If the port is empty or not given, port 80 is assumed. The semantics are that the identified resource is located at the server listening for TCP connections on that port of that host, and the Request-URI for the resource is abs_path (section 5.1.2). The use of IP addresses in URLs SHOULD be avoided whenever possible (see RFC 1900 [24]). If the abs_path is not present in the URL, it MUST be given as "/" when used as a Request-URI for a resource (section 5.1.2). If a proxy receives a host name which is not a fully qualified domain name, it MAY add its domain to the host name it received. If a proxy receives a fully qualified domain name, the proxy MUST NOT change the host name.

The transformation is thus necessary in order to have a canonical form. Otherwise, root URLs with and without a trailing slash would be treated as different specifier, even though they point to the same resource.

The URL object part of the Web API enforces this. Try the following:

const url = new URL("https://test.com");
console.log(url.toString());
// ^ Will output "https://test.com/"

So it's not a bug.

(Also, the specifier is not mutated. Strings don't mutate in JS, so this behavior does not affect user-level code.)

abflow commented 1 year ago

The fact that two URLs are equivalent in the specification you mentioned does not mean that the user code should always enforce the transformation of one into another, by automatically adding a trailing slash to the base URL.

As a matter of fact, if one navigates to https://github.com, the browser will not enforce a trailing slash in the address bar. If one now navigates to https://github.com/, the server will enforce https://github.com and actually remove the trailing slash. You can try it right now in your browser:

// Navigation to https://github.com/:
[Diff] Actual (red) / Expected according to [RFC 2616] 3.2.2 http URL  (green)
-   https://github.com
+  https://github.com/

AssertionError: Values are not equal.

In our code, we purposefully did not use the new URL constructor and passed the value as a javascript string, in order to not have the constrained behavior from RFC 2616 that you presented.

Conclusion: It is up to users to define how are handled the trailing slashes in the servers they develop, and the trailing slash should not automatically be enforced at the level of the specifier by modifying the value of the URL string given as an argument to the transpile function and passed as an argument to the load function.

PS: the actual behavior is equivalent to a mutation as the specifier is used to access in-memory modules at runtime. As the specifier points to another value than testURL, it introduces a discrepancy in the user code, as it is expected that the values should be equal. It actually forces the user to do an equality check for the base URL in the load function in order to correct the behavior.
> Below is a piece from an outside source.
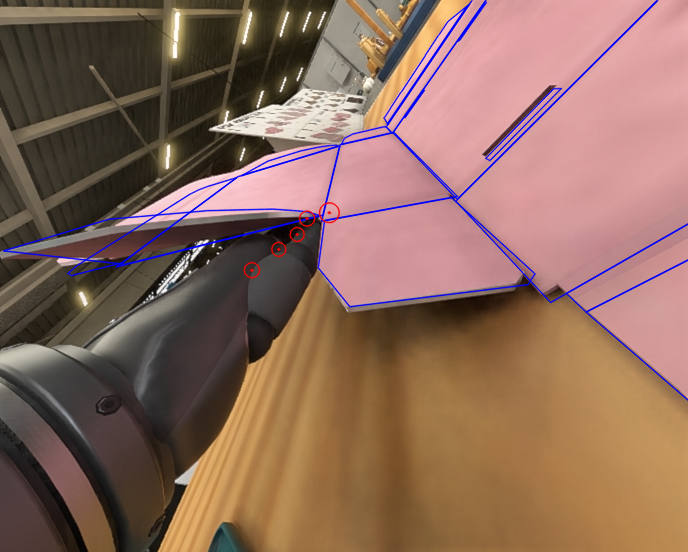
yacinehmito commented 1 year ago

The specifier has not changed. The one that is provided as argument to the load function is just what it resolves to in Deno's internals.
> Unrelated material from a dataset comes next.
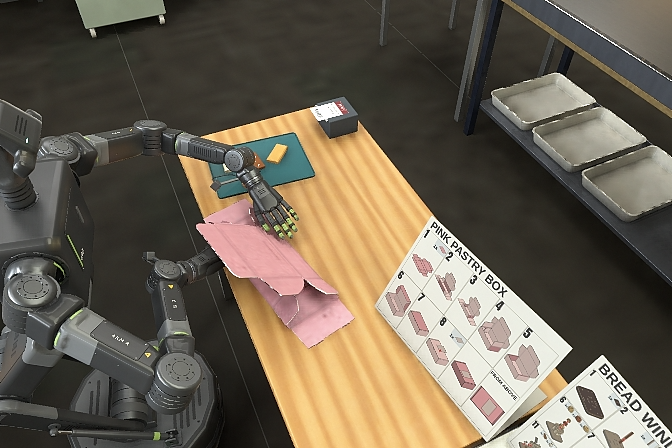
One cannot expect Deno to treat these specifiers differently. By spec, the two URLs points to the same resource. If Deno starts to differentiate between root URLs with or without trailing slashes, then it cannot efficiently cache them. It might be the behavior you want, but that will break things for other users.

The fact that the browser removes the trailing slash has no relationship with Deno's desired behavior. It's a UI thing. If you look at the network tab, you will see that the HTTP request that is sent by the browser is the same regardless of whether there is a trailing slash; and in all cases, the trailing slash is present in the request.
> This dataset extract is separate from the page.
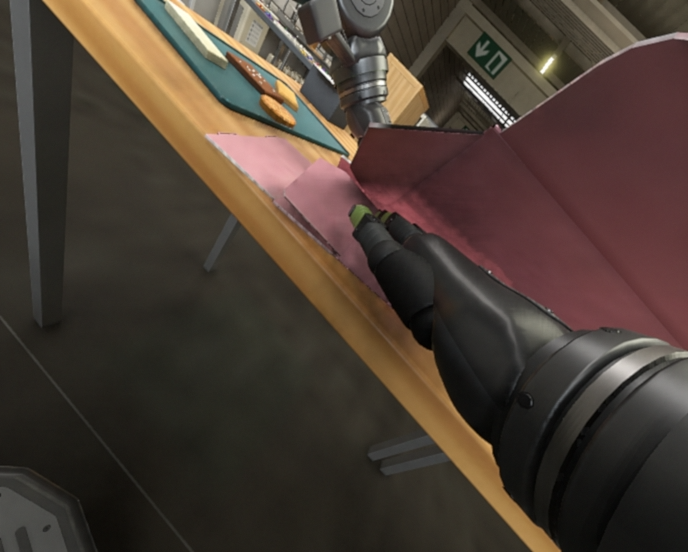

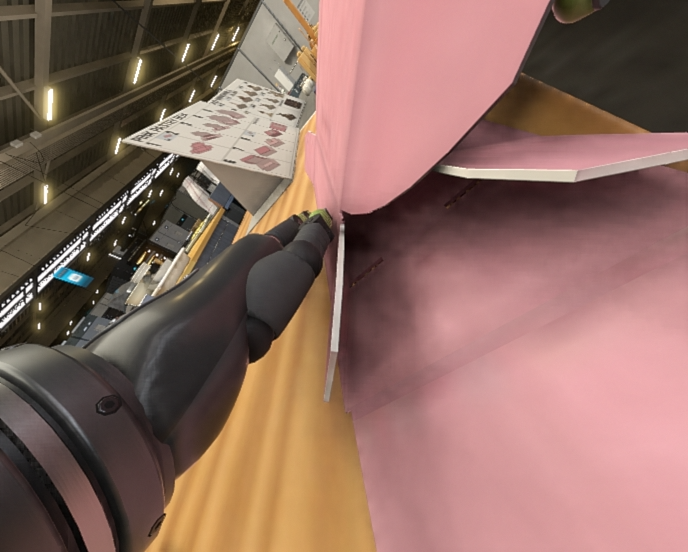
Can you please explain your use case so that we can understand how the current behavior can cause issues? Thank you.

abflow commented 1 year ago

Thank you. This caused an issue when mapping the specifier to a key in an object or a map with the base url without trailing slash. Now that the way the URL is defined internally is clarified, we’ll make sure that the base url always has a trailing slash in our implementation.